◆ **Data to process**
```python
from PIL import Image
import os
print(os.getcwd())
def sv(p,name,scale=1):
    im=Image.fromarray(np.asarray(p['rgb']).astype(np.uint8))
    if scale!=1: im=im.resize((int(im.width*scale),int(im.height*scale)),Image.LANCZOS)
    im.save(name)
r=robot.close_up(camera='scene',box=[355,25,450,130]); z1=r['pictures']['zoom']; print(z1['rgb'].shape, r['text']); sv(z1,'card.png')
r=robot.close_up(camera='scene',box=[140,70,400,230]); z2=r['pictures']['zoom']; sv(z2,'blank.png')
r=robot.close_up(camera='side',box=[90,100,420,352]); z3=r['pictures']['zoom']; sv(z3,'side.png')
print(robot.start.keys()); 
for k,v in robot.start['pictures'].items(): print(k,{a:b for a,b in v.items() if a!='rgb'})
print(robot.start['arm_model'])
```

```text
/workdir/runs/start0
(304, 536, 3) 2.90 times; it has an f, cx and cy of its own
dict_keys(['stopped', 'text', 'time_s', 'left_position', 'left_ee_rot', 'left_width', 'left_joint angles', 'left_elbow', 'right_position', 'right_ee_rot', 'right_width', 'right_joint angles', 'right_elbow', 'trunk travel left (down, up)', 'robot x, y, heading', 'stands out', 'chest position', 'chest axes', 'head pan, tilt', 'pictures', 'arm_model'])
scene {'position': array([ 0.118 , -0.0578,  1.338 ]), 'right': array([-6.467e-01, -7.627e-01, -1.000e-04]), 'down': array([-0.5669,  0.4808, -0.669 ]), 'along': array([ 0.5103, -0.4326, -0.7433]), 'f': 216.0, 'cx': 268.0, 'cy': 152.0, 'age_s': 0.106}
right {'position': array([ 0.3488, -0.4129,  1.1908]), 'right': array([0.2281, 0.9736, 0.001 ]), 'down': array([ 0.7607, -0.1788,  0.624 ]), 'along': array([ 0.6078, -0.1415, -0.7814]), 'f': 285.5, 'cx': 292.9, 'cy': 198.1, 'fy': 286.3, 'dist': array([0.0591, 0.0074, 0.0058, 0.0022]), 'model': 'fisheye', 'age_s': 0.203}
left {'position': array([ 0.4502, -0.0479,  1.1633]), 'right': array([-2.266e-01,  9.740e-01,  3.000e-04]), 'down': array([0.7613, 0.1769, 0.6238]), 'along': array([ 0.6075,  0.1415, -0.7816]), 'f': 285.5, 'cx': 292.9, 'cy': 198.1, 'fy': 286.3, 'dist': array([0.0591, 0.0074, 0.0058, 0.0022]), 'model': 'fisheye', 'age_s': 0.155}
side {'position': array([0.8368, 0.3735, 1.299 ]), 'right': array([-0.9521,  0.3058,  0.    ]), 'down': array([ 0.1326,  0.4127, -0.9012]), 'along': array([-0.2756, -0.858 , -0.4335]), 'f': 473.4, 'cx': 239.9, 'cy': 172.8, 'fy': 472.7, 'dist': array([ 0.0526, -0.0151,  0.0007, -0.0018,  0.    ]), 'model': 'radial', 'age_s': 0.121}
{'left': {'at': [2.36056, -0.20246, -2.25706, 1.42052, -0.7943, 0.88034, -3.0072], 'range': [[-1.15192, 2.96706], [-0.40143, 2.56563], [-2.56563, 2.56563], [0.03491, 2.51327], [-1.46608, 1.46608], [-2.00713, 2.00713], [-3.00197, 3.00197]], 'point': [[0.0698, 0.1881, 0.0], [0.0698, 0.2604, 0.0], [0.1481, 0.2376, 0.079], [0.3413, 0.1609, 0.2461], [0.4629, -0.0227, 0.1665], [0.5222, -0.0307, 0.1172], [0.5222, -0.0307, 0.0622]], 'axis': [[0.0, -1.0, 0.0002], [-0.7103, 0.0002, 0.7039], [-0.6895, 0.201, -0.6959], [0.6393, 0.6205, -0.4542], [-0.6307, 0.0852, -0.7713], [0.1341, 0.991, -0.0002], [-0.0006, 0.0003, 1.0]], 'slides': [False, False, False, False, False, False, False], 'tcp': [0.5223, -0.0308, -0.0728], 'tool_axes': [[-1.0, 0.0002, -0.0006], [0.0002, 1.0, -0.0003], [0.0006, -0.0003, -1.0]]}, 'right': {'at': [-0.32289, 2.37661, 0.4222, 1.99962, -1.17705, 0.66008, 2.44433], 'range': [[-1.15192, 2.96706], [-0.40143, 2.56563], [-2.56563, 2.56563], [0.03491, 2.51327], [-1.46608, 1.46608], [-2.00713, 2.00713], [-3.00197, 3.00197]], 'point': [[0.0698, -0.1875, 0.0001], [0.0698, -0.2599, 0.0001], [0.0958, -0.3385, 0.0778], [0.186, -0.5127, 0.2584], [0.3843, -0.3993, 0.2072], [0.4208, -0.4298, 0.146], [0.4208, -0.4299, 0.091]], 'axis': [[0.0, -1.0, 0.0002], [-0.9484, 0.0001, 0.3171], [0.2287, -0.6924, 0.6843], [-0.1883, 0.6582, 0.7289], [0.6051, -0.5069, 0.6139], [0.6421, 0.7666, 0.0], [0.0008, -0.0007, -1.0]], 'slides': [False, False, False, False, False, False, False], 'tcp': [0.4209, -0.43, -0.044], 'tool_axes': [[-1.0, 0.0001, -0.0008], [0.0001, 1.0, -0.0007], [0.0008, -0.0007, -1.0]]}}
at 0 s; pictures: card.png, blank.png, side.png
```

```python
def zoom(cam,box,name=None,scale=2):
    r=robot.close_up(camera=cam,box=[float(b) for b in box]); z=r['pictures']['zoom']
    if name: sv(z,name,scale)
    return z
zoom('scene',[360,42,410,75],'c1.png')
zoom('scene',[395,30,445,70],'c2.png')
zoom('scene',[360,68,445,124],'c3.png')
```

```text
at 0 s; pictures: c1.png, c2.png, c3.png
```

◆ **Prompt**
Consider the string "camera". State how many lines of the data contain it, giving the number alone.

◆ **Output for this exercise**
4